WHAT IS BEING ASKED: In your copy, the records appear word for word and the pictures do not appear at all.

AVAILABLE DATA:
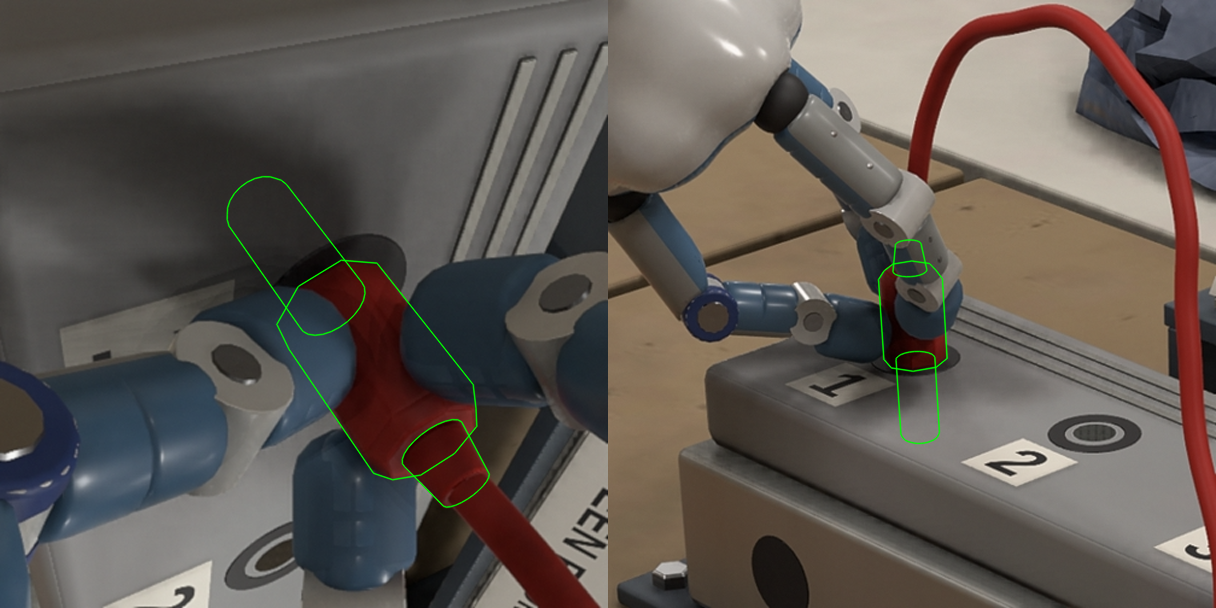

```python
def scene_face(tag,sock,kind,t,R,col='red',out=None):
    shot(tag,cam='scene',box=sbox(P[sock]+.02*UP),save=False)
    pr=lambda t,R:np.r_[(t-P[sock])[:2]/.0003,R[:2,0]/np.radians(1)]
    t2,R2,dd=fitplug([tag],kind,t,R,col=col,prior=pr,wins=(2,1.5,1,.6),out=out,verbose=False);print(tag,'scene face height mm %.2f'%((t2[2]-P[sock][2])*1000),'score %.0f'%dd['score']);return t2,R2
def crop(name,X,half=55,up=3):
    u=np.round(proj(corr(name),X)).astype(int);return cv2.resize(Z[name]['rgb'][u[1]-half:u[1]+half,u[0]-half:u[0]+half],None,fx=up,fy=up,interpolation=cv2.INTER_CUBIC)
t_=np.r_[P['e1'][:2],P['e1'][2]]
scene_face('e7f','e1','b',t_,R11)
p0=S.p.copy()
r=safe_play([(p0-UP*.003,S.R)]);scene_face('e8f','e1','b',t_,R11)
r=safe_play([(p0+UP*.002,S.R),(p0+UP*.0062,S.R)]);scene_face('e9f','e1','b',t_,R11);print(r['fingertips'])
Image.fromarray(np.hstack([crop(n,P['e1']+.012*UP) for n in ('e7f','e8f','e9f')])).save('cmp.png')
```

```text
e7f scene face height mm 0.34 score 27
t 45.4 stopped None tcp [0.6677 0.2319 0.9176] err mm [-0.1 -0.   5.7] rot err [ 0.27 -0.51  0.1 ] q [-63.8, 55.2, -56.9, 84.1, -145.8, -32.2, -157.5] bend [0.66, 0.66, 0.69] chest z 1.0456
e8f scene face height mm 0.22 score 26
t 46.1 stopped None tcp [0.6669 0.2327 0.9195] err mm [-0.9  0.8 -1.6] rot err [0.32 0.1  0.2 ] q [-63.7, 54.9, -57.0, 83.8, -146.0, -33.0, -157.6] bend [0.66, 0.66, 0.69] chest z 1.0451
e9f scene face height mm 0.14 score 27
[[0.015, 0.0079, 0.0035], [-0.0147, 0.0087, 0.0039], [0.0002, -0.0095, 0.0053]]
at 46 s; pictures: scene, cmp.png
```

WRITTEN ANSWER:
```python
def scene_face(tag,sock,kind,t,R,col='red',out=None):
    shot(tag,cam='scene',box=sbox(P[sock]+.02*UP),save=False)
    pr=lambda t,R:np.r_[(t-P[sock])[:2]/.0003,R[:2,0]/np.radians(1)]
    t2,R2,dd=fitplug([tag],kind,t,R,col=col,prior=pr,wins=(2,1.5,1,.6),out=out,verbose=False);print(tag,'scene face height mm %.2f'%((t2[2]-P[sock][2])*1000),'score %.0f'%dd['score']);return t2,R2
def crop(name,X,half=55,up=3):
    u=np.round(proj(corr(name),X)).astype(int);return cv2.resize(Z[name]['rgb'][u[1]-half:u[1]+half,u[0]-half:u[0]+half],None,fx=up,fy=up,interpolation=cv2.INTER_CUBIC)
t_=np.r_[P['e1'][:2],P['e1'][2]]
scene_face('e7f','e1','b',t_,R11)
p0=S.p.copy()
r=safe_play([(p0-UP*.003,S.R)]);scene_face('e8f','e1','b',t_,R11)
r=safe_play([(p0+UP*.002,S.R),(p0+UP*.0062,S.R)]);scene_face('e9f','e1','b',t_,R11);print(r['fingertips'])
Image.fromarray(np.hstack([crop(n,P['e1']+.012*UP) for n in ('e7f','e8f','e9f')])).save('cmp.png')
```

```text
e7f scene face height mm 0.34 score 27
t 45.4 stopped None tcp [0.6677 0.2319 0.9176] err mm [-0.1 -0.   5.7] rot err [ 0.27 -0.51  0.1 ] q [-63.8, 55.2, -56.9, 84.1, -145.8, -32.2, -157.5] bend [0.66, 0.66, 0.69] chest z 1.0456
e8f scene face height mm 0.22 score 26
t 46.1 stopped None tcp [0.6669 0.2327 0.9195] err mm [-0.9  0.8 -1.6] rot err [0.32 0.1  0.2 ] q [-63.7, 54.9, -57.0, 83.8, -146.0, -33.0, -157.6] bend [0.66, 0.66, 0.69] chest z 1.0451
e9f scene face height mm 0.14 score 27
[[0.015, 0.0079, 0.0035], [-0.0147, 0.0087, 0.0039], [0.0002, -0.0095, 0.0053]]
at 46 s; pictures: scene, cmp.png
```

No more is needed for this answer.